Посмотрев на нас, она вспоминает о том, что мы представители вооруженных сил, и на какую-то минуту внутри нее сталкиваются разные уровни сознания. Потом она возвращается назад в настоящее, веселая и чувственная. Она улыбается механику.
– Мой младший лейтенант уехал домой. Я была готова последовать за ним. Но однажды меня вызывают в кабинет Оттини. Он обращается ко мне с предложением. На следующий день меня переводят в Бланкенезе, на берегу Эльбы. Здесь англичане заняли все большие виллы. В одной из них мы и работали. Нас было 40 человек. Большинство англичане и американцы. 20 человек работали на верхнем этаже, прослушивая телефонные разговоры. Внизу несколькими группами работали мы. Мы, конечно, никогда не знали, чем занимаются другие. В Ральштедте мы тоже давали подписку о неразглашении. Но там мы все-таки беседовали друг с другом. Мы показывали друг другу забавные письма. В Бланкенезе все было совсем по-другому. Там я и познакомилась с Йоханнесом Лойеном. Вначале была лишь я одна и еще двое. Английский математик и бельгийский учитель записи танцевальных движений с помощью знаков. Мы занимались шифрованными письмами и телефонными разговорами. В основном, письмами.
Она смеется.
– Мне кажется, что на первых порах они нас проверяли. Давали нам то, что было не очень важно. Часто мы разгадывали по два письма в день. Как правило, это были любовные письма. Я попала туда в июле. Начиная с августа, что-то изменилось. Письма изменились. Некоторые из них были написаны одними и теми же людьми. И еще к нам прикрепили нового цензора – немца, который работал у фон Гелена. Я так и не смогла этого понять. То, что американцы и англичане приняли к себе на службу часть немецкого разведывательного аппарата. Но он был мягким и доброжелательным человеком. Не всегда видно по человеку, какой он, не так ли? Говорили ведь, что Гиммлер играл на скрипке. Его звали Хольтцер. Почему-то он особенно много знал о том деле, над которым мы работали. Это я постепенно стала понимать. То, что это отдельное дело. Другие трое знали это. Они никогда ничего не говорили. Но они постоянно расспрашивали меня об определенных выражениях. И постепенно начала вырисовываться картина.
Она снова забыла о нас. Она находится в Гамбурге, у Эльбы, в августе 46-го.
– Было одно слово, которым они все время интересовались.
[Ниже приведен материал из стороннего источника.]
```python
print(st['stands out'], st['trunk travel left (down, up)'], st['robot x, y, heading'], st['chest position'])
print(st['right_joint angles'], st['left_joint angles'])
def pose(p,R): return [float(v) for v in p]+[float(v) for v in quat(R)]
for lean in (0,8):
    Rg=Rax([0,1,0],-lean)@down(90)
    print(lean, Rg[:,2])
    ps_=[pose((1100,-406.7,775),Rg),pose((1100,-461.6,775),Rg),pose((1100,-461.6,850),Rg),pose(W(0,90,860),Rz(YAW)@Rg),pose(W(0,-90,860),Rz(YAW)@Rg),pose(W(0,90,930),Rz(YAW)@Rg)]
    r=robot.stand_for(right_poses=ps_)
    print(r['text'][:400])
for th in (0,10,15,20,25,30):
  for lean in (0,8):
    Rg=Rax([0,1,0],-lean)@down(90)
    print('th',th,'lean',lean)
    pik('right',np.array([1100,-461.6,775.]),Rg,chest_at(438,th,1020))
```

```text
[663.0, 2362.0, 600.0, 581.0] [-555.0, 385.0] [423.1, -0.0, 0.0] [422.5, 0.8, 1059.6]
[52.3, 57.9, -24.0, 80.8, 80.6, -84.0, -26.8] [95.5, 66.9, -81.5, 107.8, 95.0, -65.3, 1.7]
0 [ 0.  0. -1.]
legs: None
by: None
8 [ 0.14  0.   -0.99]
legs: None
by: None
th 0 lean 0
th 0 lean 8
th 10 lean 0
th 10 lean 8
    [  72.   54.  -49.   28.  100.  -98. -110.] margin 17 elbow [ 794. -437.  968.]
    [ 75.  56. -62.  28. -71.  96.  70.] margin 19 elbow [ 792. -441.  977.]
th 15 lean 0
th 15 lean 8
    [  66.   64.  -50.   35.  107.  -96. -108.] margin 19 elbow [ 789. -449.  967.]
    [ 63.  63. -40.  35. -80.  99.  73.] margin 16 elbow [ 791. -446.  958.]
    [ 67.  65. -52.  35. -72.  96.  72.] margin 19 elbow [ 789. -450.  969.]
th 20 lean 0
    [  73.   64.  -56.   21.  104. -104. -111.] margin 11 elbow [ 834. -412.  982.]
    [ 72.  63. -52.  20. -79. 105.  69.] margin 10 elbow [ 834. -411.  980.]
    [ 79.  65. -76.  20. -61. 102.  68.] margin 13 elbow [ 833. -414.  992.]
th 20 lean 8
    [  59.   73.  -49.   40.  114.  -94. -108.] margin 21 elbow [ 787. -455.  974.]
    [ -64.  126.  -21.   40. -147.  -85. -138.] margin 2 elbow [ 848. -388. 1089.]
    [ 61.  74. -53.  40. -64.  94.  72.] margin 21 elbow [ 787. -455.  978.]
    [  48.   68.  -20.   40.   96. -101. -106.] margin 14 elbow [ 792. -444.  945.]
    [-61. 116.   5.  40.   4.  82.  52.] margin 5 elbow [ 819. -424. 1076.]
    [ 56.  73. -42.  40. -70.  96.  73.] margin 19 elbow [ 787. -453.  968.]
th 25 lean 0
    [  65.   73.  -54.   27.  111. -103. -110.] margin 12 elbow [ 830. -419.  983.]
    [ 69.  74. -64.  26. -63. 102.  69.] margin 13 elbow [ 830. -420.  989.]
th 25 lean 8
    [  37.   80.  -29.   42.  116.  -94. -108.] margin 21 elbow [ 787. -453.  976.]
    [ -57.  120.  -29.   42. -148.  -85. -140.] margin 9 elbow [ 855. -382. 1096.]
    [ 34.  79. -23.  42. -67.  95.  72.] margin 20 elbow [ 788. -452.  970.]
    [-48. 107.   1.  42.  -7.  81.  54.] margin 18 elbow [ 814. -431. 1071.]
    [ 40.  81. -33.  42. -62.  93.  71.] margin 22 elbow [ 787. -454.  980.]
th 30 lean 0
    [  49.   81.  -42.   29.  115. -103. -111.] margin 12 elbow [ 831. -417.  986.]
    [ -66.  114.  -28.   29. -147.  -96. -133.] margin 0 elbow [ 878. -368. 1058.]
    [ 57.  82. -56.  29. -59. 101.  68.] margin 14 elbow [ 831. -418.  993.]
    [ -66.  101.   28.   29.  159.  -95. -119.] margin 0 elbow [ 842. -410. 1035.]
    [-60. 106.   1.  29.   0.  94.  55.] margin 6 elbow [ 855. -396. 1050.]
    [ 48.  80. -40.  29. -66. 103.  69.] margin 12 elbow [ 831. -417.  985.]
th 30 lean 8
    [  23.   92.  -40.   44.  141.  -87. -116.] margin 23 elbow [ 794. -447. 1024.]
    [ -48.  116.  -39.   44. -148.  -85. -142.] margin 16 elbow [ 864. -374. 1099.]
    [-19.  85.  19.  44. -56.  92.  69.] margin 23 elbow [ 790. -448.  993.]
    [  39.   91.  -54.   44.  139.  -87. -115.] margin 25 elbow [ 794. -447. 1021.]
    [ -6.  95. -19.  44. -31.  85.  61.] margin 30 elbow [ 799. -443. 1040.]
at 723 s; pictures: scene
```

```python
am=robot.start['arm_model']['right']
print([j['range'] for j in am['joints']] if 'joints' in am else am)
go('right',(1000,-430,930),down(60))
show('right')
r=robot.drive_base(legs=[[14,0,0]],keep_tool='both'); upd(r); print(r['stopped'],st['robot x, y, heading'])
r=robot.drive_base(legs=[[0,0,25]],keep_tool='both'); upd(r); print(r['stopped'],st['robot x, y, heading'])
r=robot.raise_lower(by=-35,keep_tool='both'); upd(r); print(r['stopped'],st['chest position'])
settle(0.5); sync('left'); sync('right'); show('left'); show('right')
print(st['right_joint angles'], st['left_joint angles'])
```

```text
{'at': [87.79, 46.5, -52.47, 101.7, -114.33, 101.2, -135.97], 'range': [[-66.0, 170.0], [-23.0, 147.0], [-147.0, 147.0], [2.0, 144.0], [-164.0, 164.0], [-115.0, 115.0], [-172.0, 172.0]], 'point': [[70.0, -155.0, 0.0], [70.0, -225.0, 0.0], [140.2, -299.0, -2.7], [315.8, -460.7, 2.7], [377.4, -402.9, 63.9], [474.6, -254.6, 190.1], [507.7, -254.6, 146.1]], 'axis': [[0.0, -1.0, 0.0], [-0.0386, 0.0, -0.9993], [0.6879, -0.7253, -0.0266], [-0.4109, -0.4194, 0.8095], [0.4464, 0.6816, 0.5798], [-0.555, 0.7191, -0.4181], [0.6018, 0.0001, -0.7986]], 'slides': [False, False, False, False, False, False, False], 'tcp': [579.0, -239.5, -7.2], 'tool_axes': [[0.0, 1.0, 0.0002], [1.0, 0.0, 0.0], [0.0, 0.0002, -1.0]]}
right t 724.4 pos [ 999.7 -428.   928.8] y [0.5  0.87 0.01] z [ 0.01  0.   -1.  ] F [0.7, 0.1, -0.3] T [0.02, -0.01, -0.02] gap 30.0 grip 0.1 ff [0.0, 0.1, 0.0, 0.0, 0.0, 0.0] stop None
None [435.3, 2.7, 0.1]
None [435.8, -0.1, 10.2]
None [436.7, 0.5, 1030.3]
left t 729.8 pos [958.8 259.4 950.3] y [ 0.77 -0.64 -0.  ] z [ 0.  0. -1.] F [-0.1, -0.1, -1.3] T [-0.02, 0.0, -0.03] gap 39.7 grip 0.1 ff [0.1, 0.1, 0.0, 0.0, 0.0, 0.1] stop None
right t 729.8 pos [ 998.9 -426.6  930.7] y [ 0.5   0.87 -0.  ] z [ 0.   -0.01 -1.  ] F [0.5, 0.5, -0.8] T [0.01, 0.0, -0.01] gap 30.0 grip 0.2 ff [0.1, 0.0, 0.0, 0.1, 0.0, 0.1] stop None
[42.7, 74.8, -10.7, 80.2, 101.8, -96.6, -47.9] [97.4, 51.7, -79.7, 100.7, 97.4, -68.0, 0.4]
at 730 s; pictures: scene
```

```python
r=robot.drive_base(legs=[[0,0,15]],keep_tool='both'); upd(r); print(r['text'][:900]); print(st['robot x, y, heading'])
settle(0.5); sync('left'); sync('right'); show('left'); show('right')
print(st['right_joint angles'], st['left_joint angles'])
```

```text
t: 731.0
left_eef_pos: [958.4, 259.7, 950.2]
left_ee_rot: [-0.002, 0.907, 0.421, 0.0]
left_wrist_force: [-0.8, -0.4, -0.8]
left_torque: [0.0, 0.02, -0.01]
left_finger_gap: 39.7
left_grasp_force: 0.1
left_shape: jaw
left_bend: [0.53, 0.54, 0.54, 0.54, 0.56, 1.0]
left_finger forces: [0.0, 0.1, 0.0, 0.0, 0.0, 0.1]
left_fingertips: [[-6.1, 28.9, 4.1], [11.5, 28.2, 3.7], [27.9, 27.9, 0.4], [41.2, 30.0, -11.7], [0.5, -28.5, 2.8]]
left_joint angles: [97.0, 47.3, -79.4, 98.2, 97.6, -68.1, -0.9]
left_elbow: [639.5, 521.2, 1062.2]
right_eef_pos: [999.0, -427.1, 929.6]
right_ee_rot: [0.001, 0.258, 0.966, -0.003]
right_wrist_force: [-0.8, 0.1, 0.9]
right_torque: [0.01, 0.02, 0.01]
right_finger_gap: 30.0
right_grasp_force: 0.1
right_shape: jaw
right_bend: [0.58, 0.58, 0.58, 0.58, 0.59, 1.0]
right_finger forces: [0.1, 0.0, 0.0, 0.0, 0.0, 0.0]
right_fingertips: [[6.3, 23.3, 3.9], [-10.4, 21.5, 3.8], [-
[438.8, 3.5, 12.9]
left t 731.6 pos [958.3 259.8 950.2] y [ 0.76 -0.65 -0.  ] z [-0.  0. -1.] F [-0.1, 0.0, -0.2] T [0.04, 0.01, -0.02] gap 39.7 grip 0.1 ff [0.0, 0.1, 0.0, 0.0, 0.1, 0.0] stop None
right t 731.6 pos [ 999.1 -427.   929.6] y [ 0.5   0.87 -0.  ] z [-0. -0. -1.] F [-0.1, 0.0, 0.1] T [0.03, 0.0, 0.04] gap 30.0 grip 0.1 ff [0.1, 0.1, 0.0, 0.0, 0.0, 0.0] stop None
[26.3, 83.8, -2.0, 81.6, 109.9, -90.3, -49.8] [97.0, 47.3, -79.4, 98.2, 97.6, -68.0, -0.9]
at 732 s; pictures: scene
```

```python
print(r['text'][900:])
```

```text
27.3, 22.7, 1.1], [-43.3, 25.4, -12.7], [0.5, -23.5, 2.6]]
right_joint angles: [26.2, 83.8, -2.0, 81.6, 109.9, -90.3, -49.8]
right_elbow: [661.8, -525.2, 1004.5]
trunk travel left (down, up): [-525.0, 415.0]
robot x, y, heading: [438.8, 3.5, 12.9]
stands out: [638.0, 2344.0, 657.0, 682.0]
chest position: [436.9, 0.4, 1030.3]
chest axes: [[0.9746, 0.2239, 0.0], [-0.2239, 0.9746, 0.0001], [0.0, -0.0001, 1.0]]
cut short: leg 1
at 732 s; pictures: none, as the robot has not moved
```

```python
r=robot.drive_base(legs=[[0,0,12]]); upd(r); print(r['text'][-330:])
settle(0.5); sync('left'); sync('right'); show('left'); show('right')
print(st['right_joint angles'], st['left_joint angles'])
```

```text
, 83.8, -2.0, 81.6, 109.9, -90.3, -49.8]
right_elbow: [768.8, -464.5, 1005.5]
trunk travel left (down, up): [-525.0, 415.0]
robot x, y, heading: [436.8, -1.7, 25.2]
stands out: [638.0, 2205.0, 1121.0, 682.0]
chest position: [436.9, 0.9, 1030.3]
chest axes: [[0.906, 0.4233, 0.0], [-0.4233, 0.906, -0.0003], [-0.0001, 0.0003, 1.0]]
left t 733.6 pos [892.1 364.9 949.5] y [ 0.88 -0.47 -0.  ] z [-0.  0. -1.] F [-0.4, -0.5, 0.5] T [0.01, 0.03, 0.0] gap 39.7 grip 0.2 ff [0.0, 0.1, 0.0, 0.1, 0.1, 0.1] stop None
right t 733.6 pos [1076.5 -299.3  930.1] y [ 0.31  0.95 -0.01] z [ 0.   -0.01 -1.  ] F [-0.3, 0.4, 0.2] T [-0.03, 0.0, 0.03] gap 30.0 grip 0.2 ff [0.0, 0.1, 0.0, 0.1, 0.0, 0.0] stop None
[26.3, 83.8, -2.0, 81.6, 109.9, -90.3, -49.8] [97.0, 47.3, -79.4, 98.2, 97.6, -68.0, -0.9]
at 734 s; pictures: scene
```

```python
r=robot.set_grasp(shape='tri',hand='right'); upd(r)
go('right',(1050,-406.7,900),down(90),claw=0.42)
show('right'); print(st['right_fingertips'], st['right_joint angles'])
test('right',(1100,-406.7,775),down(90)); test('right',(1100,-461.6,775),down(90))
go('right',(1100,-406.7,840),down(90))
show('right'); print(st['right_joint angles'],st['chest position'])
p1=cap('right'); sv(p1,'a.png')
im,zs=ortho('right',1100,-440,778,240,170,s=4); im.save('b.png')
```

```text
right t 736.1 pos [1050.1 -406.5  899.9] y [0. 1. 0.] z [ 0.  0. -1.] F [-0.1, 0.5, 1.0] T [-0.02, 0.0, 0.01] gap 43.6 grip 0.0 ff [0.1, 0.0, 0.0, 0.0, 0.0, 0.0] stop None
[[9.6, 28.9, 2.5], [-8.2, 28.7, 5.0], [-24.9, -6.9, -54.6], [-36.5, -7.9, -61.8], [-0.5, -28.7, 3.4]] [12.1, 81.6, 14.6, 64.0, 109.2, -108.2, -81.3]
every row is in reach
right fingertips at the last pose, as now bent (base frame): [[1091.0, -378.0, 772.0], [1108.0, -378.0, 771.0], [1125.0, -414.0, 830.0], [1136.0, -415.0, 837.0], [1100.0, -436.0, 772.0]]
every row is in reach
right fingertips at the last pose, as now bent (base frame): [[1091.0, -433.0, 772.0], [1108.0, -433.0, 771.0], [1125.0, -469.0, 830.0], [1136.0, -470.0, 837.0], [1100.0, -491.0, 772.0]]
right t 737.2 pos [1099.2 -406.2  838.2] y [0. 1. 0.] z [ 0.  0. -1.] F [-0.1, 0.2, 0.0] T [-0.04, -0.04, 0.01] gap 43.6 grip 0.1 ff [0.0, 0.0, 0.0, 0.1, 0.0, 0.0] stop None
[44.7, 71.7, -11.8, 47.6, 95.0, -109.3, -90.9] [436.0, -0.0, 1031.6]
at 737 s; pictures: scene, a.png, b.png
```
Это слово было “Нифльхейм”. В один прекрасный день я посмотрела в словарь. Это означает “Мир туманов”. Это крайняя часть царства мертвых “Хель”. В конце августа они, должно быть, сузили то поле, в котором искали, потому что с тех пор нам давали только письма, которыми обменивались одни и те же четыре человека. Конверты к нам никогда не попадали. Мы знали только имена, но не адреса. Сначала у нас было восемь писем. Каждую неделю приходило в среднем два новых. Шифр был довольно небрежным. Как будто создан в спешке. Но, тем не менее, разгадывать его было сложно, потому что он строился не на обычном языке, а на целом ряде условленных метафор. Казалось, что речь идет о транспорте и продаже товаров. Именно в это время к группе присоединили Йоханнеса – доктора Лойе-на. Он был в Германии в качестве судебно-медицинского эксперта, для участия в ликвидации концентрационных лагерей.